Le régulateur de transcription et de réponse immunitaire (TCIM) est un régulateur positif des voies de prolifération cellulaire dans le cancer de la thyroïde. En même temps, le gène C-terminal 1 (CRCT1) riche en cystéine agit comme un suppresseur de tumeur. Pendant ce temps, le gène de type famille tripartite 2 (TRIML2) améliore la croissance des cancers de la bouche humains.
Un autre gène similaire est le ligand de chimiokine C-X-C Motif 14 (CXCL14), qui supprime la croissance des cellules cancéreuses dans la bouche, les poumons et la tête et le cou, en plus des cancers de la prostate et du sein.
Certains autres gènes incluent Hephaestin-like 1 (HEPHL1), qui est une glycoprotéine qui a une activité ferroxidase, et le membre de la famille GPR lié au MAS X3 (MRGPRX3) qui fait partie de la famille des récepteurs couplés aux protéines G. On constate que ce dernier a une expression réduite dans l'épithélium bronchique humain après exposition à la fumée des cigarettes électroniques.
De plus, l'expression de la voie de l'apoptose et des gènes de la voie de signalisation de l'interféron de type I s'est révélée être communément affectée par le SRAS-CoV-2 et d'autres infections virales.
Association des gènes pivots COVID 19 à d'autres infections virales respiratoires. Un réseau généré par l'utilisation de Cytoscape décrit l'expression des gènes pivots COVID-19 lors d'une infection par divers virus respiratoires. Les flèches vertes indiquent une régulation négative et les flèches rouges indiquent une régulation positive de ces gènes.
CSF2: au cœur de l'infection par le SRAS-CoV-2?
Une analyse de plus de 1 000 interactions entre près de 170 cellules hôtes et protéines virales montre que 24 gènes peuvent être considérés comme des gènes pivots.
Parmi ceux-ci, le seul qui est exclusivement exprimé dans les cellules infectées par le SRAS-CoV-2 est le CSF2. En revanche, les autres sont presque toujours altérés dans les cellules infectées par d'autres virus respiratoires également. Le gène CSF2 est donc suspecté d'avoir un rôle central dans la facilitation de l'infection par le SRAS-CoV-2 des cellules épithéliales pulmonaires humaines.

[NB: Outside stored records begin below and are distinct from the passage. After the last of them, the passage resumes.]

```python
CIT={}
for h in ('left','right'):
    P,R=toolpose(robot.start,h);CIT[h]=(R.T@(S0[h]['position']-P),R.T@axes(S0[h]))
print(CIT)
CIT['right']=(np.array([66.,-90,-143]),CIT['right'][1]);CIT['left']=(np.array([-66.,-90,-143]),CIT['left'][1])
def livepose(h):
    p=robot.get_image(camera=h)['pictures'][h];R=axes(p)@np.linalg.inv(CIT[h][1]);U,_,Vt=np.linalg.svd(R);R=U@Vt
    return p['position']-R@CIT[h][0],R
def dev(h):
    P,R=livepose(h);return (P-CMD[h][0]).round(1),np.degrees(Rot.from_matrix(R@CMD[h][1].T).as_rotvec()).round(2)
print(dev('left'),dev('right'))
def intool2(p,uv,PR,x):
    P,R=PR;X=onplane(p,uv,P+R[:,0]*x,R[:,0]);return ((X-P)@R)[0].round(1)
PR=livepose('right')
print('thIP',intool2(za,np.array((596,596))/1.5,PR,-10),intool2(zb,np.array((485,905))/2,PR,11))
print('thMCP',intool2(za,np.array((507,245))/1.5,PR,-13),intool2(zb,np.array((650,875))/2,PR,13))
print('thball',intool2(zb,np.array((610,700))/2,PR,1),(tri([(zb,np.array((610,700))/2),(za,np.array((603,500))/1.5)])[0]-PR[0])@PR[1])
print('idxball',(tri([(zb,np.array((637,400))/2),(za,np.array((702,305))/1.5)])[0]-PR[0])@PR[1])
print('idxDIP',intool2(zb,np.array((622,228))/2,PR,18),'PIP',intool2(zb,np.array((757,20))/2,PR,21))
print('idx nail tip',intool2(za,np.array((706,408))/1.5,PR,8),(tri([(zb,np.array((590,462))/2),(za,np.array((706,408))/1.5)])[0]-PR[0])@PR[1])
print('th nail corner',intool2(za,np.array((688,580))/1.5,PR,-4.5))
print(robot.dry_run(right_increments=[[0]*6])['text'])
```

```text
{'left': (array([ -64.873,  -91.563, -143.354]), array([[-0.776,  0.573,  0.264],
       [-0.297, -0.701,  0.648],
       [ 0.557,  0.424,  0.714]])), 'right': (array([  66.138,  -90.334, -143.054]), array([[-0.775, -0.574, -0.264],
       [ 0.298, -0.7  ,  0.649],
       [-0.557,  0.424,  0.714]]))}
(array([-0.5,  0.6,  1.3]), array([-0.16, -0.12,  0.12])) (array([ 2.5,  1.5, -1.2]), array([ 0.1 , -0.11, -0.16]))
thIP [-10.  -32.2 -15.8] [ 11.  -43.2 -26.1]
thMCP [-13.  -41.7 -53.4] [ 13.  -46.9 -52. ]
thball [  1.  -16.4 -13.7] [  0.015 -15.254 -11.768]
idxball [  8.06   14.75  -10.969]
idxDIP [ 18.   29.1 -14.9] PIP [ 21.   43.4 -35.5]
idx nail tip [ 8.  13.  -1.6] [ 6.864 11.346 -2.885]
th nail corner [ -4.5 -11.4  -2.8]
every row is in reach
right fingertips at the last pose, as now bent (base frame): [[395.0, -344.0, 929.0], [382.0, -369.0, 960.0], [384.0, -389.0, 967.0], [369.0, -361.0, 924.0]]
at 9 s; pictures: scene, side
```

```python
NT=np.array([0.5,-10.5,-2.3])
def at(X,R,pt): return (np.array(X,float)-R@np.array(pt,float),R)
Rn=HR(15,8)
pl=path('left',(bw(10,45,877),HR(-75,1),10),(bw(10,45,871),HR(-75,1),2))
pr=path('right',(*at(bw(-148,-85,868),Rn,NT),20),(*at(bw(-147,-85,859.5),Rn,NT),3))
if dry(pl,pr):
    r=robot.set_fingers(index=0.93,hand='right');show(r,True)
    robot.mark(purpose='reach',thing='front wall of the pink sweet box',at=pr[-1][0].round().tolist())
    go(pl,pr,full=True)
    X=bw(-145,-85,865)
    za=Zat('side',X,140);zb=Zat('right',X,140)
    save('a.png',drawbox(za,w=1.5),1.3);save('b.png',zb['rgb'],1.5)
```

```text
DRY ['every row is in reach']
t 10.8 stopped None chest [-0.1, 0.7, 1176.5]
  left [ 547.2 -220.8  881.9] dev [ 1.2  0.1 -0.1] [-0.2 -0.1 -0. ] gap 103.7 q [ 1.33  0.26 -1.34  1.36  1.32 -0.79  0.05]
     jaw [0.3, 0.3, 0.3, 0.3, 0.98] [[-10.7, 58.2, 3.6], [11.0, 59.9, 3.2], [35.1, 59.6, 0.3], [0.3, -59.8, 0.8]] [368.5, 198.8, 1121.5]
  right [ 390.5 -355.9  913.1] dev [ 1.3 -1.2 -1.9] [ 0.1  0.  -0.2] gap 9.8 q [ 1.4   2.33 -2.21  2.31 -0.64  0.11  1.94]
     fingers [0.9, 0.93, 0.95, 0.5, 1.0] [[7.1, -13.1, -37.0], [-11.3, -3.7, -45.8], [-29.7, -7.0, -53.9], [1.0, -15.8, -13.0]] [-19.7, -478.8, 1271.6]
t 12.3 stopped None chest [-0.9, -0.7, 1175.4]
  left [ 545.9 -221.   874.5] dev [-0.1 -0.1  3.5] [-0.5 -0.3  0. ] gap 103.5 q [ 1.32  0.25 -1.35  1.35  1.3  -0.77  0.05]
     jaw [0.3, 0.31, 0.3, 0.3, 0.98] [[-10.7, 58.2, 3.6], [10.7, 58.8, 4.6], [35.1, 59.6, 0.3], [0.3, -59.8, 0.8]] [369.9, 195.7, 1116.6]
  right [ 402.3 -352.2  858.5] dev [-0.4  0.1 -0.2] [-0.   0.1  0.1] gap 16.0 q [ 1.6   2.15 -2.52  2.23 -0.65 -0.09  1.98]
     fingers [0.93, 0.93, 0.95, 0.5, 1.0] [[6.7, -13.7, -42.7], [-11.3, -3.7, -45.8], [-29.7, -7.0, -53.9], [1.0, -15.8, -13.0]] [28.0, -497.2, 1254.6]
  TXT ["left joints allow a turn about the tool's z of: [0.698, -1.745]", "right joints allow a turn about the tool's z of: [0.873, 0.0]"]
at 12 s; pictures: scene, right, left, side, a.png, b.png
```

L'étude conclut: «L'analyse PPI et l'analyse comparative du transcriptome indiquent un rôle du CSF2 dans le mécanisme moléculaire des infections par le SRAS-CoV-2 de l'épithélium pulmonaire humain. L'étude actuelle met également en évidence l'exclusivité des gènes connus des troubles de l'inflammation pulmonaire tels que S100A8 et S100A9 en ce qui concerne l'infection par le SRAS-CoV-2. »
Ces résultats devront maintenant être validés expérimentalement pour trouver des cibles moléculaires optimales qui peuvent être utilisées pour développer des thérapies contre le virus.
*Avis important
bioRxiv publie des rapports scientifiques préliminaires qui ne sont pas évalués par des pairs et, par conséquent, ne doivent pas être considérés comme concluants, orienter la pratique clinique / les comportements liés à la santé, ou traités comme des informations établies.